Mr. Chomsky’s decision to go public with a request for her release came after months of quiet mediation on the case between the Carr Center for Human Rights Policy at Harvard University, which asked Mr. Chomsky last year to intervene, and senior government officials.

“We’re just requesting clemency on humanitarian grounds,” Mr. Chomsky, a prominent left-wing political commentator, said in a telephone interview. “She was treated quite badly; there’s no real dispute about that.” While Mr. Chomsky said her living conditions had improved under house arrest, he cited the “fragility of the charges” against her and called for her release.

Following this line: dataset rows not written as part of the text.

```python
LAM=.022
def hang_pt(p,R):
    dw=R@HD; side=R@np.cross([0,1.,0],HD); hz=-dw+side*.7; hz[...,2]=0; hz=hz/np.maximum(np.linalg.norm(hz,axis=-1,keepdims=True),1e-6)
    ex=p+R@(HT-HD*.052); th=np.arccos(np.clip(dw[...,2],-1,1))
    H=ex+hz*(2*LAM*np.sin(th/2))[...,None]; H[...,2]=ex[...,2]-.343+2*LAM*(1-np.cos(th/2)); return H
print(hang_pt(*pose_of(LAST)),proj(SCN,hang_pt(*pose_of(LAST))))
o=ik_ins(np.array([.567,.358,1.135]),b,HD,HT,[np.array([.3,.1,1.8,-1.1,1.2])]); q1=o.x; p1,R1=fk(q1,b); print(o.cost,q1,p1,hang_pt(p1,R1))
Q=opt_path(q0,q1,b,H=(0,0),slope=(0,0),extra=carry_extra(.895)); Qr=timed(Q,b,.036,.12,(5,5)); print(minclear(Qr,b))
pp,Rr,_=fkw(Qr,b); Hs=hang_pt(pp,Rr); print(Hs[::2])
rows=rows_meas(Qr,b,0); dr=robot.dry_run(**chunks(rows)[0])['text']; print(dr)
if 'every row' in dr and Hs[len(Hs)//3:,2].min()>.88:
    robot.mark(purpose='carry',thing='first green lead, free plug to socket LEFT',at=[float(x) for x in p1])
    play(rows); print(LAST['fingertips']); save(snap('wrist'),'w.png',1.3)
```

Mr. Chávez ordered Judge Afiuni’s arrest after she freed a businessman jailed on charges of circumventing currency controls. His pretrial detention had exceeded Venezuela’s legal limits, and the judge said she was following United Nations guidance.

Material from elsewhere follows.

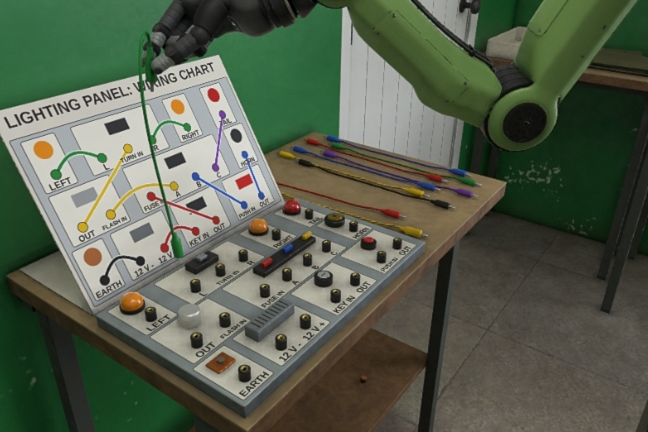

Mr. Chomsky’s public involvement puts Mr. Chávez in a difficult situation. Mr. Chávez has lauded Mr. Chomsky’s political writings, holding up a copy of his “Hegemony or Survival: America’s Quest for Global Dominance,” a critique of American foreign policy, in a 2006 appearance at the United Nations.

State media here publish interviews with Mr. Chomsky on a range of issues, and Últimas Notícias, a widely circulated newspaper, runs a column Mr. Chomsky writes. Mr. Chávez met with him here in 2009, and this year put Mr. Chomsky’s name forward as a possible United States ambassador to Venezuela.

Referring to Mr. Chomsky as “someone whose voice could be heard in Venezuela,” Leonardo Vivas, coordinator of the Latin American initiative at the Carr Center, said Mr. Chomsky had been quick to accept the center’s invitation.

Regarding the president’s own serious health problems, which Mr. Chávez disclosed Thursday in a short televised address from Havana, Mr. Chomsky said he wished him a swift and complete recovery.

Mr. Chomsky’s willingness to press for Judge Afiuni’s release shows how the president’s aggressive policies toward the judiciary have stirred unease among some who are generally sympathetic to Mr. Chávez’s socialist-inspired political movement.

As early as 2004, human rights groups expressed concern over policies here aimed at stripping the Supreme Court of its autonomy and undermining judicial independence. Mr. Chávez and his followers exert control over every political institution of importance in Venezuela, including the Supreme Court, the National Assembly and Petróleos de Venezuela, the national oil company.

“I hope that a move toward clemency with Judge Afiuni would be a step towards the importance of maintaining a properly functioning justice system,” Mr. Chomsky said in the interview. He also pointed out that Venezuela was not alone in facing a situation in which judges felt a sense of intimidation in carrying out their duties.

Mr. Chomsky went further in his public letter about Judge Afiuni, drafted with the help of the Carr Center. “The dramatic erosion of her health and the cruelty displayed against her, all duly documented, left me greatly worried about her physical and psychological well-being, as well as about her personal safety,” he wrote.